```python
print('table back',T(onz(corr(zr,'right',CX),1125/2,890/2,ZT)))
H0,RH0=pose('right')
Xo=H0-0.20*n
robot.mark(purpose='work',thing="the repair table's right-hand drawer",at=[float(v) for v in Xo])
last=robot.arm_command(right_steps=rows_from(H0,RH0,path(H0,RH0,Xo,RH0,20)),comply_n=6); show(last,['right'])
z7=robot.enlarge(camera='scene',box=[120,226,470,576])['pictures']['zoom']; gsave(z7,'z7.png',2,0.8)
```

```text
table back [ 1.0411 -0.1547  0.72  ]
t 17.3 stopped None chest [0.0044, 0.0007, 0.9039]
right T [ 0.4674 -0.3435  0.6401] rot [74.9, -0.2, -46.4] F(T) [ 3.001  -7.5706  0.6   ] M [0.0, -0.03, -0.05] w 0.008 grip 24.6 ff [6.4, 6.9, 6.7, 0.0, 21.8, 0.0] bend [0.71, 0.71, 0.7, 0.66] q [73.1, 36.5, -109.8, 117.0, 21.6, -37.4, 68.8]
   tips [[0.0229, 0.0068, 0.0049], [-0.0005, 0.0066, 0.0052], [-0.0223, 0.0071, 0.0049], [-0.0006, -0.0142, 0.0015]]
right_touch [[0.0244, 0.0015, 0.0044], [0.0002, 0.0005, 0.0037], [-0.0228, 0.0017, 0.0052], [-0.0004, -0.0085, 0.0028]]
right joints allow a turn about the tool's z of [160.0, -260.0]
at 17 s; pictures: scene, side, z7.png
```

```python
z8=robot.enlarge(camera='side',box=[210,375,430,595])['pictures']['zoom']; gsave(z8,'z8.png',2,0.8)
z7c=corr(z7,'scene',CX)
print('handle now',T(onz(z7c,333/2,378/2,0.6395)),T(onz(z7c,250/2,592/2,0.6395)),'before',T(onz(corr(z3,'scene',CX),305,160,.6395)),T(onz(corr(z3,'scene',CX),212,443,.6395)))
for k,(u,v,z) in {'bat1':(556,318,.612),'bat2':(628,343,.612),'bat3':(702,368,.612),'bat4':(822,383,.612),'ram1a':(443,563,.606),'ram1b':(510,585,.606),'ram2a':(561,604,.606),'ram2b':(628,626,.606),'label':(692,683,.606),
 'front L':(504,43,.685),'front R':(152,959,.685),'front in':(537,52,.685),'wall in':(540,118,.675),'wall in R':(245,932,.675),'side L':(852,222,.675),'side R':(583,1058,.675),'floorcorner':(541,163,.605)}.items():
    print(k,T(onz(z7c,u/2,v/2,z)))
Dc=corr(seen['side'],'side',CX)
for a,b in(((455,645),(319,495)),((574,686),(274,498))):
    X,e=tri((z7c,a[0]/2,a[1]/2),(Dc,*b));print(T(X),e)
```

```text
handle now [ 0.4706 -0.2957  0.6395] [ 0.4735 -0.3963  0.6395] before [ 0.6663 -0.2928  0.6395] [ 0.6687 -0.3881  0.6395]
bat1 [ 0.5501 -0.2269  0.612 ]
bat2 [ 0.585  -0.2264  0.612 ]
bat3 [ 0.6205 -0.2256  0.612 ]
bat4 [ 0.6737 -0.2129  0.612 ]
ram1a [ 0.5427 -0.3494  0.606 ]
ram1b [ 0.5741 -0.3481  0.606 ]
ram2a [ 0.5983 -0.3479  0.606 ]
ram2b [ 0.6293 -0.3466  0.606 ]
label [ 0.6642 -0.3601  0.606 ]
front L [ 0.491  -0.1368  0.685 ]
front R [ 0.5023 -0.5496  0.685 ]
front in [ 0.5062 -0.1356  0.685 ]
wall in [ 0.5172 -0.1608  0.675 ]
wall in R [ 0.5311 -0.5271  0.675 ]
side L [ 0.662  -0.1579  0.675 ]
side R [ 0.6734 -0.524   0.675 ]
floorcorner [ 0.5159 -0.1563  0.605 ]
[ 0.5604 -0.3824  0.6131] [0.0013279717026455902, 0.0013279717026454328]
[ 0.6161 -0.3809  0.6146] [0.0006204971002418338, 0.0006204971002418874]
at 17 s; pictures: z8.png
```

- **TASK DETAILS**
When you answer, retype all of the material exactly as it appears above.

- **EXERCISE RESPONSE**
```python
print('table back',T(onz(corr(zr,'right',CX),1125/2,890/2,ZT)))
H0,RH0=pose('right')
Xo=H0-0.20*n
robot.mark(purpose='work',thing="the repair table's right-hand drawer",at=[float(v) for v in Xo])
last=robot.arm_command(right_steps=rows_from(H0,RH0,path(H0,RH0,Xo,RH0,20)),comply_n=6); show(last,['right'])
z7=robot.enlarge(camera='scene',box=[120,226,470,576])['pictures']['zoom']; gsave(z7,'z7.png',2,0.8)
```

```text
table back [ 1.0411 -0.1547  0.72  ]
t 17.3 stopped None chest [0.0044, 0.0007, 0.9039]
right T [ 0.4674 -0.3435  0.6401] rot [74.9, -0.2, -46.4] F(T) [ 3.001  -7.5706  0.6   ] M [0.0, -0.03, -0.05] w 0.008 grip 24.6 ff [6.4, 6.9, 6.7, 0.0, 21.8, 0.0] bend [0.71, 0.71, 0.7, 0.66] q [73.1, 36.5, -109.8, 117.0, 21.6, -37.4, 68.8]
   tips [[0.0229, 0.0068, 0.0049], [-0.0005, 0.0066, 0.0052], [-0.0223, 0.0071, 0.0049], [-0.0006, -0.0142, 0.0015]]
right_touch [[0.0244, 0.0015, 0.0044], [0.0002, 0.0005, 0.0037], [-0.0228, 0.0017, 0.0052], [-0.0004, -0.0085, 0.0028]]
right joints allow a turn about the tool's z of [160.0, -260.0]
at 17 s; pictures: scene, side, z7.png
```

```python
z8=robot.enlarge(camera='side',box=[210,375,430,595])['pictures']['zoom']; gsave(z8,'z8.png',2,0.8)
z7c=corr(z7,'scene',CX)
print('handle now',T(onz(z7c,333/2,378/2,0.6395)),T(onz(z7c,250/2,592/2,0.6395)),'before',T(onz(corr(z3,'scene',CX),305,160,.6395)),T(onz(corr(z3,'scene',CX),212,443,.6395)))
for k,(u,v,z) in {'bat1':(556,318,.612),'bat2':(628,343,.612),'bat3':(702,368,.612),'bat4':(822,383,.612),'ram1a':(443,563,.606),'ram1b':(510,585,.606),'ram2a':(561,604,.606),'ram2b':(628,626,.606),'label':(692,683,.606),
 'front L':(504,43,.685),'front R':(152,959,.685),'front in':(537,52,.685),'wall in':(540,118,.675),'wall in R':(245,932,.675),'side L':(852,222,.675),'side R':(583,1058,.675),'floorcorner':(541,163,.605)}.items():
    print(k,T(onz(z7c,u/2,v/2,z)))
Dc=corr(seen['side'],'side',CX)
for a,b in(((455,645),(319,495)),((574,686),(274,498))):
    X,e=tri((z7c,a[0]/2,a[1]/2),(Dc,*b));print(T(X),e)
```

```text
handle now [ 0.4706 -0.2957  0.6395] [ 0.4735 -0.3963  0.6395] before [ 0.6663 -0.2928  0.6395] [ 0.6687 -0.3881  0.6395]
bat1 [ 0.5501 -0.2269  0.612 ]
bat2 [ 0.585  -0.2264  0.612 ]
bat3 [ 0.6205 -0.2256  0.612 ]
bat4 [ 0.6737 -0.2129  0.612 ]
ram1a [ 0.5427 -0.3494  0.606 ]
ram1b [ 0.5741 -0.3481  0.606 ]
ram2a [ 0.5983 -0.3479  0.606 ]
ram2b [ 0.6293 -0.3466  0.606 ]
label [ 0.6642 -0.3601  0.606 ]
front L [ 0.491  -0.1368  0.685 ]
front R [ 0.5023 -0.5496  0.685 ]
front in [ 0.5062 -0.1356  0.685 ]
wall in [ 0.5172 -0.1608  0.675 ]
wall in R [ 0.5311 -0.5271  0.675 ]
side L [ 0.662  -0.1579  0.675 ]
side R [ 0.6734 -0.524   0.675 ]
floorcorner [ 0.5159 -0.1563  0.605 ]
[ 0.5604 -0.3824  0.6131] [0.0013279717026455902, 0.0013279717026454328]
[ 0.6161 -0.3809  0.6146] [0.0006204971002418338, 0.0006204971002418874]
at 17 s; pictures: z8.png
```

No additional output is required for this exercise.